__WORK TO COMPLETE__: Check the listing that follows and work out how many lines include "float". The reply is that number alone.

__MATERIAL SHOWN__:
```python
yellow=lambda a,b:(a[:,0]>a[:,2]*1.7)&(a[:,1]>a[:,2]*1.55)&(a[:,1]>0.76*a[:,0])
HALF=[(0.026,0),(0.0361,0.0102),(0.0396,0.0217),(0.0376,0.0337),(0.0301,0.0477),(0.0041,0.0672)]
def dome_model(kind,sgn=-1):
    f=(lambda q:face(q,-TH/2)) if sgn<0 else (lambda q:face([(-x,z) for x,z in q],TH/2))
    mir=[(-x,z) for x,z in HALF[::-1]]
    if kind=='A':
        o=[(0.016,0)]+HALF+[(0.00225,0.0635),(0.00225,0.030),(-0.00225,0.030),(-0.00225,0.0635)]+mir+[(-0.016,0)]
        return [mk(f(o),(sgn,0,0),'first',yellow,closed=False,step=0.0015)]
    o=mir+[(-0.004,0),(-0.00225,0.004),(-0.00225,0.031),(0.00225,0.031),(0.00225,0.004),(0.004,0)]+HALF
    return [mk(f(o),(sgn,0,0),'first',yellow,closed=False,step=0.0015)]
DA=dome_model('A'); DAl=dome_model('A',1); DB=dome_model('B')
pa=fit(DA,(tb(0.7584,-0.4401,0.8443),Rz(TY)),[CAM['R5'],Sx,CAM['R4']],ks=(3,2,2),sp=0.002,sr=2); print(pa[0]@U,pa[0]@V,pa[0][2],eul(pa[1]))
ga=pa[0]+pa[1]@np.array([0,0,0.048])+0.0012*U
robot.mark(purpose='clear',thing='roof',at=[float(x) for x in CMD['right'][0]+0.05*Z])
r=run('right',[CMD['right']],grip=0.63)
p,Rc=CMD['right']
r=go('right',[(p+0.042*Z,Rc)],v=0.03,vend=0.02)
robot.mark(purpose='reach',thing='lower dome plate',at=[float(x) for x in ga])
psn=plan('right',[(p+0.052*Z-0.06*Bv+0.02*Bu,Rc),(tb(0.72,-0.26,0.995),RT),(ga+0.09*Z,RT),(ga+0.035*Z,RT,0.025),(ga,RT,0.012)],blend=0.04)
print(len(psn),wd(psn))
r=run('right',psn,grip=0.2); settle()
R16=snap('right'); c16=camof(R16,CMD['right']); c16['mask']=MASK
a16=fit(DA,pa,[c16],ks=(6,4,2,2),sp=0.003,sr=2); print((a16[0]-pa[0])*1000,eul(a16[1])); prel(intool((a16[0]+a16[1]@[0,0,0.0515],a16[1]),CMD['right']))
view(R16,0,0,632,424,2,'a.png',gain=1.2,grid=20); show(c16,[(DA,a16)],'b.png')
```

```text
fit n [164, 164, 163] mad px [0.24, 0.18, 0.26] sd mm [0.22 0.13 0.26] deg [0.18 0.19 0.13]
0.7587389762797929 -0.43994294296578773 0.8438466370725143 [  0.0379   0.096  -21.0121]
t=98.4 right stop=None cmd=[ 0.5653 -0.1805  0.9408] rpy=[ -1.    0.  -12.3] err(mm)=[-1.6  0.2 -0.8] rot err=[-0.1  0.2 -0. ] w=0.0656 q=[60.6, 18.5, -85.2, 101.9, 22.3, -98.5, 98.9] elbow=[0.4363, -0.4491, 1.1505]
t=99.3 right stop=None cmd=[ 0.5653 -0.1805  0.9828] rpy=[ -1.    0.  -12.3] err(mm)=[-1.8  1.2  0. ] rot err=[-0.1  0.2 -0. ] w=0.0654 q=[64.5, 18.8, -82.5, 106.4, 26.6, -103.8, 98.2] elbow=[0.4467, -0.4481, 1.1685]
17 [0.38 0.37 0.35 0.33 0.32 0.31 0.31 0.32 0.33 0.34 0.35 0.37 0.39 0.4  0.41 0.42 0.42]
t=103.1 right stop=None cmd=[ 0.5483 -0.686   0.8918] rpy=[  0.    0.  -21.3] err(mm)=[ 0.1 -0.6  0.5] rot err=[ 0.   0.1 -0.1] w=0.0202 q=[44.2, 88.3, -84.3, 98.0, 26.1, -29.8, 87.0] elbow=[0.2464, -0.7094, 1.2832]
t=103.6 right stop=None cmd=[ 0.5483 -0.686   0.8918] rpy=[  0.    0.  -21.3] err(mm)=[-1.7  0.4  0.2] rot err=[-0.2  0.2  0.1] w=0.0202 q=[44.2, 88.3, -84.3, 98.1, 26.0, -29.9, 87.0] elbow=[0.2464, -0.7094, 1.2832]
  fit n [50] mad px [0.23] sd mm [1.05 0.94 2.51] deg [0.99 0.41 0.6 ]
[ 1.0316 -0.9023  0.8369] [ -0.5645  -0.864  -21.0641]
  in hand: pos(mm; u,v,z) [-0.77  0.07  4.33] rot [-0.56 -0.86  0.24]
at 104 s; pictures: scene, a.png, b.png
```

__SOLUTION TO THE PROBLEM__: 2